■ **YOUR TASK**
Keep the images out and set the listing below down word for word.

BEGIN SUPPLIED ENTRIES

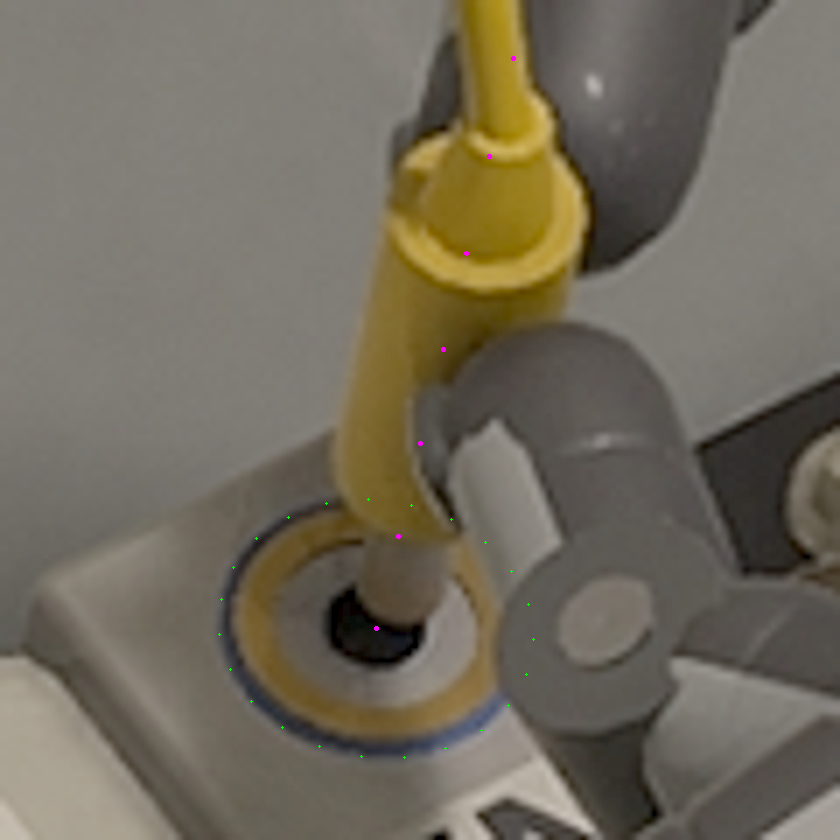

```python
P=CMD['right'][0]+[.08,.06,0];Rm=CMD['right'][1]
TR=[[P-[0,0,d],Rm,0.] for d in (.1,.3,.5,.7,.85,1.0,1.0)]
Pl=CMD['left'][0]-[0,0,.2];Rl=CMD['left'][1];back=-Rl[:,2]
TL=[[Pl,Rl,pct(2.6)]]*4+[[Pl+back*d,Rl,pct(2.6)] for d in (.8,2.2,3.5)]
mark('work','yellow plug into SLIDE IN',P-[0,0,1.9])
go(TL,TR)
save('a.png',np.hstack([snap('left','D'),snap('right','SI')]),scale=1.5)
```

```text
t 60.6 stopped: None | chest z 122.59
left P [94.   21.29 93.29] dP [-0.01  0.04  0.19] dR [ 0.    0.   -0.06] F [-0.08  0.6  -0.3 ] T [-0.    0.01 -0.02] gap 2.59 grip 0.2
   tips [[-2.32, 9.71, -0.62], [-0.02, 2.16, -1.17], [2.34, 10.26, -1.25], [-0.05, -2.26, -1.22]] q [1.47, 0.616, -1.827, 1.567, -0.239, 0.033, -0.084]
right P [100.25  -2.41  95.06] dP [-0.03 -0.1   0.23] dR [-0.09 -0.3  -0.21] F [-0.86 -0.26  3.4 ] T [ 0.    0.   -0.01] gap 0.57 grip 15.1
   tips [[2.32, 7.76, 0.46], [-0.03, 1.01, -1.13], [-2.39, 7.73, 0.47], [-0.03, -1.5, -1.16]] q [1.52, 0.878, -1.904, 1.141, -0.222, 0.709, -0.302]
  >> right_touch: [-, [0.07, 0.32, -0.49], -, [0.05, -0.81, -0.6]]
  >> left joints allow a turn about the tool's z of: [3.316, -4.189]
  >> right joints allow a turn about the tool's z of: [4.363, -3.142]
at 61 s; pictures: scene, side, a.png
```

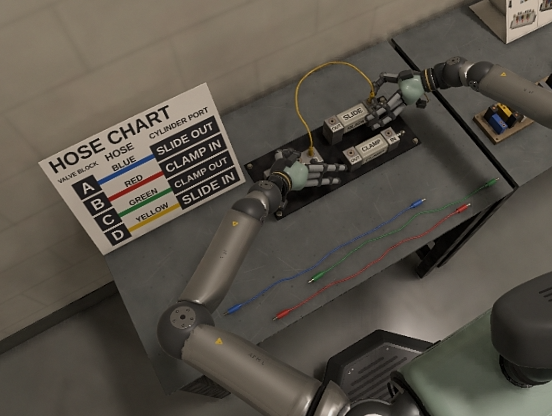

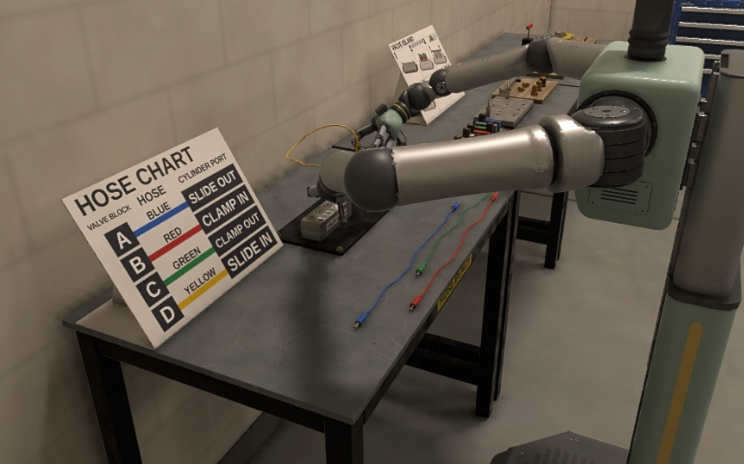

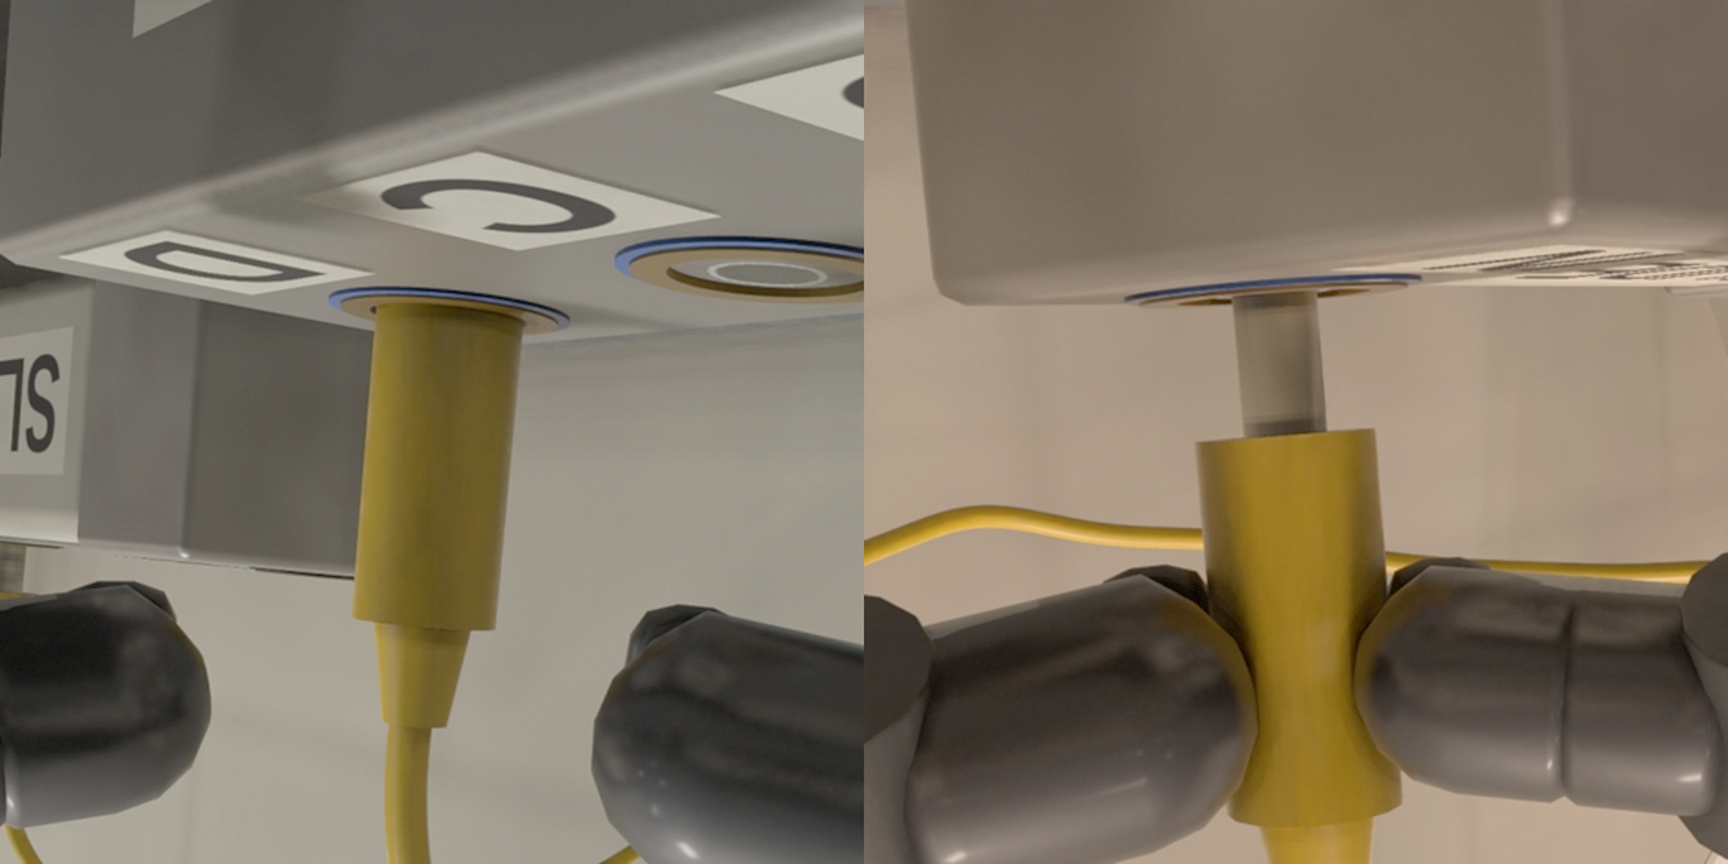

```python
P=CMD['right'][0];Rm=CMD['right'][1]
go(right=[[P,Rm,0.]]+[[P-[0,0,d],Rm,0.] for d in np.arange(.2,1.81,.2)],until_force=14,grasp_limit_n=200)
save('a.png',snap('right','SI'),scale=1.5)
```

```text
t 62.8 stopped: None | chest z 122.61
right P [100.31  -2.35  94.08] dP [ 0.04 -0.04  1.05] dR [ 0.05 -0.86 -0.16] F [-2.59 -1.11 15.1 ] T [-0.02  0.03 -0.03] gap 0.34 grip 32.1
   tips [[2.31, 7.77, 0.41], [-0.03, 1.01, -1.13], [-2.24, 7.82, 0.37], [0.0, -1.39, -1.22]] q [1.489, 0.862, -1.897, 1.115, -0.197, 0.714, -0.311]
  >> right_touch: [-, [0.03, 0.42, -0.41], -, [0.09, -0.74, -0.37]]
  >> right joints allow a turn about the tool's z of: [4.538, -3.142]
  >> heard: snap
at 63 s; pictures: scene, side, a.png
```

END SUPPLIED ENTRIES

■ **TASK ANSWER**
```python
P=CMD['right'][0]+[.08,.06,0];Rm=CMD['right'][1]
TR=[[P-[0,0,d],Rm,0.] for d in (.1,.3,.5,.7,.85,1.0,1.0)]
Pl=CMD['left'][0]-[0,0,.2];Rl=CMD['left'][1];back=-Rl[:,2]
TL=[[Pl,Rl,pct(2.6)]]*4+[[Pl+back*d,Rl,pct(2.6)] for d in (.8,2.2,3.5)]
mark('work','yellow plug into SLIDE IN',P-[0,0,1.9])
go(TL,TR)
save('a.png',np.hstack([snap('left','D'),snap('right','SI')]),scale=1.5)
```

```text
t 60.6 stopped: None | chest z 122.59
left P [94.   21.29 93.29] dP [-0.01  0.04  0.19] dR [ 0.    0.   -0.06] F [-0.08  0.6  -0.3 ] T [-0.    0.01 -0.02] gap 2.59 grip 0.2
   tips [[-2.32, 9.71, -0.62], [-0.02, 2.16, -1.17], [2.34, 10.26, -1.25], [-0.05, -2.26, -1.22]] q [1.47, 0.616, -1.827, 1.567, -0.239, 0.033, -0.084]
right P [100.25  -2.41  95.06] dP [-0.03 -0.1   0.23] dR [-0.09 -0.3  -0.21] F [-0.86 -0.26  3.4 ] T [ 0.    0.   -0.01] gap 0.57 grip 15.1
   tips [[2.32, 7.76, 0.46], [-0.03, 1.01, -1.13], [-2.39, 7.73, 0.47], [-0.03, -1.5, -1.16]] q [1.52, 0.878, -1.904, 1.141, -0.222, 0.709, -0.302]
  >> right_touch: [-, [0.07, 0.32, -0.49], -, [0.05, -0.81, -0.6]]
  >> left joints allow a turn about the tool's z of: [3.316, -4.189]
  >> right joints allow a turn about the tool's z of: [4.363, -3.142]
at 61 s; pictures: scene, side, a.png
```




```python
P=CMD['right'][0];Rm=CMD['right'][1]
go(right=[[P,Rm,0.]]+[[P-[0,0,d],Rm,0.] for d in np.arange(.2,1.81,.2)],until_force=14,grasp_limit_n=200)
save('a.png',snap('right','SI'),scale=1.5)
```

```text
t 62.8 stopped: None | chest z 122.61
right P [100.31  -2.35  94.08] dP [ 0.04 -0.04  1.05] dR [ 0.05 -0.86 -0.16] F [-2.59 -1.11 15.1 ] T [-0.02  0.03 -0.03] gap 0.34 grip 32.1
   tips [[2.31, 7.77, 0.41], [-0.03, 1.01, -1.13], [-2.24, 7.82, 0.37], [0.0, -1.39, -1.22]] q [1.489, 0.862, -1.897, 1.115, -0.197, 0.714, -0.311]
  >> right_touch: [-, [0.03, 0.42, -0.41], -, [0.09, -0.74, -0.37]]
  >> right joints allow a turn about the tool's z of: [4.538, -3.142]
  >> heard: snap
at 63 s; pictures: scene, side, a.png
```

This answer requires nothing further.